AfricaFocus Bulletin
October 4, 2016 (161004)
(Reposted from sources cited below)

Editor's Note

European commodity trading companies in Switzerland, using petroleum 'blending' plants in the Netherlands and Belgium, are exporting toxic fuels to Africa in large quantity. "Their business model," according to a new report from the Swiss organization Public Eye, "relies on an illegitimate strategy of deliberately lowering the quality of fuels in order to increase their profits. Using a common industry practice called blending, trading companies mix cheap but toxic intermediate petroleum products to make what the industry calls 'African Quality' fuels."

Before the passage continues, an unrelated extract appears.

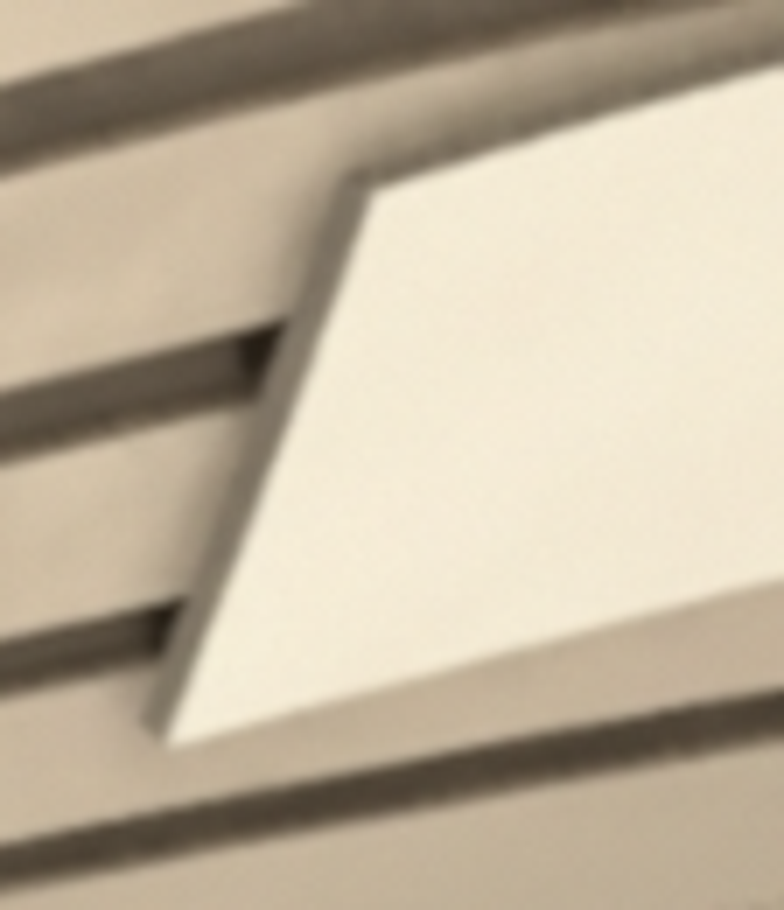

The findings come from a three-year study by Public Eye (formerly the Berne Declaration), in which researchers collected and analyzed samples of fuel from petrol stations in eight countries: Angola, Benin, the Republic of the Congo, Ghana, Côte d'Ivoire, Mali, Senegal and Zambia. The problem is particularly intense in West Africa, which imports half its refined petroleum products despite being a significant producer of crude oil.

The full 164-page investigative report is available on the Public Eye website (https://www.publiceye.ch/en/campaigns/dirtydiesel/), with extensive background material, audiovisual resources, and a petition targeting the key Swiss companies involved, linked to campaigns in the West African countries affected. This AfricaFocus Bulletin contains excerpts, including the executive summary.

The fuels exported from the "ARA Hub" of Amsterdam, Rotterdam, and Antwerp, which supplies approximately half of fuel exports to West Africa, include diesel with sulphur content "at least 100 times the European standard."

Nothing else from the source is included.